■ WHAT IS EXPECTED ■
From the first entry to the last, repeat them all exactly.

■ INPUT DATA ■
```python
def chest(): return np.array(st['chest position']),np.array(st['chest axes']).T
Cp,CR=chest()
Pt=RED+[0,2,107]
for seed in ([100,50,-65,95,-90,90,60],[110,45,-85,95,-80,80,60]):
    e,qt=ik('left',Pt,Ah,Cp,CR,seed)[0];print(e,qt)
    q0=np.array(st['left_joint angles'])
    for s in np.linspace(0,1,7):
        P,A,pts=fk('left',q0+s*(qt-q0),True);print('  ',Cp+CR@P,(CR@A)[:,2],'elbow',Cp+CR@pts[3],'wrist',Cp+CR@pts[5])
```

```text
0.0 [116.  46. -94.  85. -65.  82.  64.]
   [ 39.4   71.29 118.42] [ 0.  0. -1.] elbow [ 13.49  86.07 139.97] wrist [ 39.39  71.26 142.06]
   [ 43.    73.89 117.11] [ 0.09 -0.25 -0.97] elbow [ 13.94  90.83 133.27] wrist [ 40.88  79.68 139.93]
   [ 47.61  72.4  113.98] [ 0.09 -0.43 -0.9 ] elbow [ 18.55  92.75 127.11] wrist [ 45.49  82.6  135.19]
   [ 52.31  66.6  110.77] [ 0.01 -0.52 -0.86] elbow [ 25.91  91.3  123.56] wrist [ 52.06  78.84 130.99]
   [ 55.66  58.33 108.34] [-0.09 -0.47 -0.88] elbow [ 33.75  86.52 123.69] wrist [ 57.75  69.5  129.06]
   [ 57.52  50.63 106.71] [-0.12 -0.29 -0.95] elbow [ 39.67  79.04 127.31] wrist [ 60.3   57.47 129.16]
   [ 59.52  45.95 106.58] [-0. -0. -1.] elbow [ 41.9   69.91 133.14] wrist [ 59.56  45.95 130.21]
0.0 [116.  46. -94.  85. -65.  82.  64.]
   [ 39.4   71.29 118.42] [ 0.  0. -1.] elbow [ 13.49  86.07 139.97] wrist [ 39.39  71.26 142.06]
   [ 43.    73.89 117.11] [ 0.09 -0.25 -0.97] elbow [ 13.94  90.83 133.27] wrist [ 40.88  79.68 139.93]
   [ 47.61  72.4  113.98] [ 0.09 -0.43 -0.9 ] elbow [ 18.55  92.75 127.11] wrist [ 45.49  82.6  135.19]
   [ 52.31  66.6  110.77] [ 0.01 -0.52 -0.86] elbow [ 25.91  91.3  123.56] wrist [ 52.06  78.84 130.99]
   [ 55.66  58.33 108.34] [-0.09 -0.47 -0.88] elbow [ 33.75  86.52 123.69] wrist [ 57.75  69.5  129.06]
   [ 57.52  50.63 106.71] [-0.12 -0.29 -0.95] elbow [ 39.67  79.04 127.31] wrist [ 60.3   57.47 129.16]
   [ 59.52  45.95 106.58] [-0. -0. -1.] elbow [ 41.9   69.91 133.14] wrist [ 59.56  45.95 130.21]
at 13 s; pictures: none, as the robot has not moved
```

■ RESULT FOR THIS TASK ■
```python
def chest(): return np.array(st['chest position']),np.array(st['chest axes']).T
Cp,CR=chest()
Pt=RED+[0,2,107]
for seed in ([100,50,-65,95,-90,90,60],[110,45,-85,95,-80,80,60]):
    e,qt=ik('left',Pt,Ah,Cp,CR,seed)[0];print(e,qt)
    q0=np.array(st['left_joint angles'])
    for s in np.linspace(0,1,7):
        P,A,pts=fk('left',q0+s*(qt-q0),True);print('  ',Cp+CR@P,(CR@A)[:,2],'elbow',Cp+CR@pts[3],'wrist',Cp+CR@pts[5])
```

```text
0.0 [116.  46. -94.  85. -65.  82.  64.]
   [ 39.4   71.29 118.42] [ 0.  0. -1.] elbow [ 13.49  86.07 139.97] wrist [ 39.39  71.26 142.06]
   [ 43.    73.89 117.11] [ 0.09 -0.25 -0.97] elbow [ 13.94  90.83 133.27] wrist [ 40.88  79.68 139.93]
   [ 47.61  72.4  113.98] [ 0.09 -0.43 -0.9 ] elbow [ 18.55  92.75 127.11] wrist [ 45.49  82.6  135.19]
   [ 52.31  66.6  110.77] [ 0.01 -0.52 -0.86] elbow [ 25.91  91.3  123.56] wrist [ 52.06  78.84 130.99]
   [ 55.66  58.33 108.34] [-0.09 -0.47 -0.88] elbow [ 33.75  86.52 123.69] wrist [ 57.75  69.5  129.06]
   [ 57.52  50.63 106.71] [-0.12 -0.29 -0.95] elbow [ 39.67  79.04 127.31] wrist [ 60.3   57.47 129.16]
   [ 59.52  45.95 106.58] [-0. -0. -1.] elbow [ 41.9   69.91 133.14] wrist [ 59.56  45.95 130.21]
0.0 [116.  46. -94.  85. -65.  82.  64.]
   [ 39.4   71.29 118.42] [ 0.  0. -1.] elbow [ 13.49  86.07 139.97] wrist [ 39.39  71.26 142.06]
   [ 43.    73.89 117.11] [ 0.09 -0.25 -0.97] elbow [ 13.94  90.83 133.27] wrist [ 40.88  79.68 139.93]
   [ 47.61  72.4  113.98] [ 0.09 -0.43 -0.9 ] elbow [ 18.55  92.75 127.11] wrist [ 45.49  82.6  135.19]
   [ 52.31  66.6  110.77] [ 0.01 -0.52 -0.86] elbow [ 25.91  91.3  123.56] wrist [ 52.06  78.84 130.99]
   [ 55.66  58.33 108.34] [-0.09 -0.47 -0.88] elbow [ 33.75  86.52 123.69] wrist [ 57.75  69.5  129.06]
   [ 57.52  50.63 106.71] [-0.12 -0.29 -0.95] elbow [ 39.67  79.04 127.31] wrist [ 60.3   57.47 129.16]
   [ 59.52  45.95 106.58] [-0. -0. -1.] elbow [ 41.9   69.91 133.14] wrist [ 59.56  45.95 130.21]
at 13 s; pictures: none, as the robot has not moved
```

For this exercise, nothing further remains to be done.